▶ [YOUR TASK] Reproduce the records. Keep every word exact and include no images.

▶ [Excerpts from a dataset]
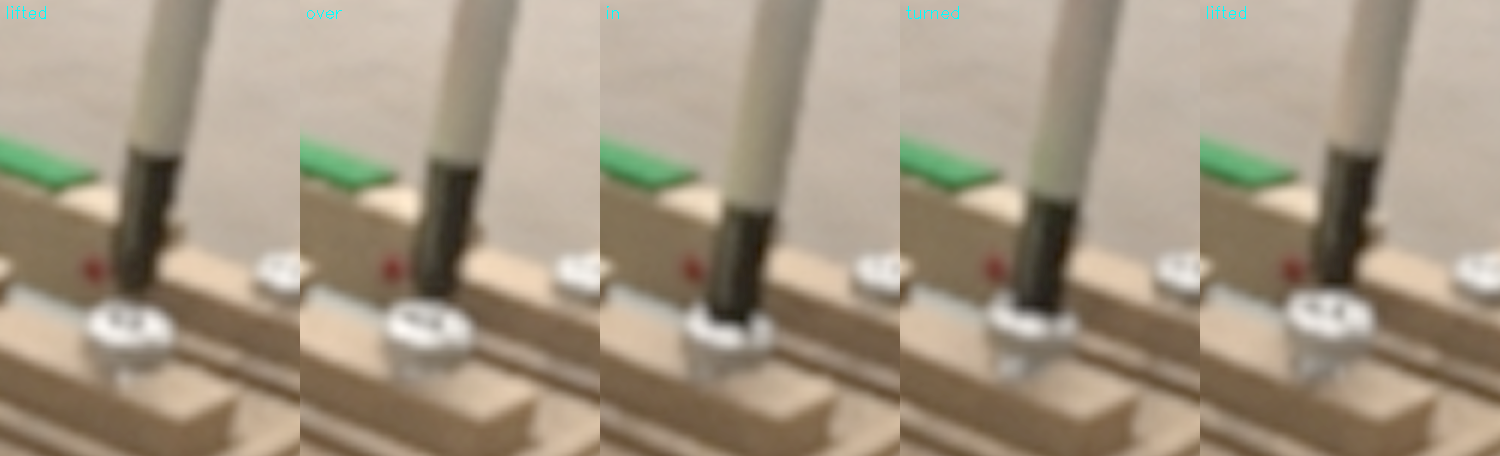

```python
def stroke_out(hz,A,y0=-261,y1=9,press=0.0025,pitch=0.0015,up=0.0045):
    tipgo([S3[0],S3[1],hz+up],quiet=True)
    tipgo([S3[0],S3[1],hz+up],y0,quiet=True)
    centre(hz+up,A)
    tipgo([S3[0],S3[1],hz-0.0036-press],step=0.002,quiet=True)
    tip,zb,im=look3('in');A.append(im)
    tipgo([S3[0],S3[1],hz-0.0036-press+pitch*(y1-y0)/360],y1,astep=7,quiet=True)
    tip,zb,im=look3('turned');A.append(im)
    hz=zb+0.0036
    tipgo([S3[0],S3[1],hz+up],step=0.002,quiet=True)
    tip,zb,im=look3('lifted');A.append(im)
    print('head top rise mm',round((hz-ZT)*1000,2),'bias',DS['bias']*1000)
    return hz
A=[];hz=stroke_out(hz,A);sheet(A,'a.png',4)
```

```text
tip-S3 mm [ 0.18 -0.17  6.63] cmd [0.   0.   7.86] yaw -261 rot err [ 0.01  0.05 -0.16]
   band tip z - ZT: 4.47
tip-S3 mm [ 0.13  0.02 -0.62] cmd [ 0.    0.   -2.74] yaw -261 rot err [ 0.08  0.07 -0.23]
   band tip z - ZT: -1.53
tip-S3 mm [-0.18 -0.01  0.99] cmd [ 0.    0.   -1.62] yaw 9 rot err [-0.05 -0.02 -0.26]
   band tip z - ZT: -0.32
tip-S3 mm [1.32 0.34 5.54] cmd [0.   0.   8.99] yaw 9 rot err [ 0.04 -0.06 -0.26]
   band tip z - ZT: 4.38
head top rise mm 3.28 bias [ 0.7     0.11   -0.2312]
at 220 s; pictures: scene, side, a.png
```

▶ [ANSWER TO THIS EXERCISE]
```python
def stroke_out(hz,A,y0=-261,y1=9,press=0.0025,pitch=0.0015,up=0.0045):
    tipgo([S3[0],S3[1],hz+up],quiet=True)
    tipgo([S3[0],S3[1],hz+up],y0,quiet=True)
    centre(hz+up,A)
    tipgo([S3[0],S3[1],hz-0.0036-press],step=0.002,quiet=True)
    tip,zb,im=look3('in');A.append(im)
    tipgo([S3[0],S3[1],hz-0.0036-press+pitch*(y1-y0)/360],y1,astep=7,quiet=True)
    tip,zb,im=look3('turned');A.append(im)
    hz=zb+0.0036
    tipgo([S3[0],S3[1],hz+up],step=0.002,quiet=True)
    tip,zb,im=look3('lifted');A.append(im)
    print('head top rise mm',round((hz-ZT)*1000,2),'bias',DS['bias']*1000)
    return hz
A=[];hz=stroke_out(hz,A);sheet(A,'a.png',4)
```

```text
tip-S3 mm [ 0.18 -0.17  6.63] cmd [0.   0.   7.86] yaw -261 rot err [ 0.01  0.05 -0.16]
   band tip z - ZT: 4.47
tip-S3 mm [ 0.13  0.02 -0.62] cmd [ 0.    0.   -2.74] yaw -261 rot err [ 0.08  0.07 -0.23]
   band tip z - ZT: -1.53
tip-S3 mm [-0.18 -0.01  0.99] cmd [ 0.    0.   -1.62] yaw 9 rot err [-0.05 -0.02 -0.26]
   band tip z - ZT: -0.32
tip-S3 mm [1.32 0.34 5.54] cmd [0.   0.   8.99] yaw 9 rot err [ 0.04 -0.06 -0.26]
   band tip z - ZT: 4.38
head top rise mm 3.28 bias [ 0.7     0.11   -0.2312]
at 220 s; pictures: scene, side, a.png
```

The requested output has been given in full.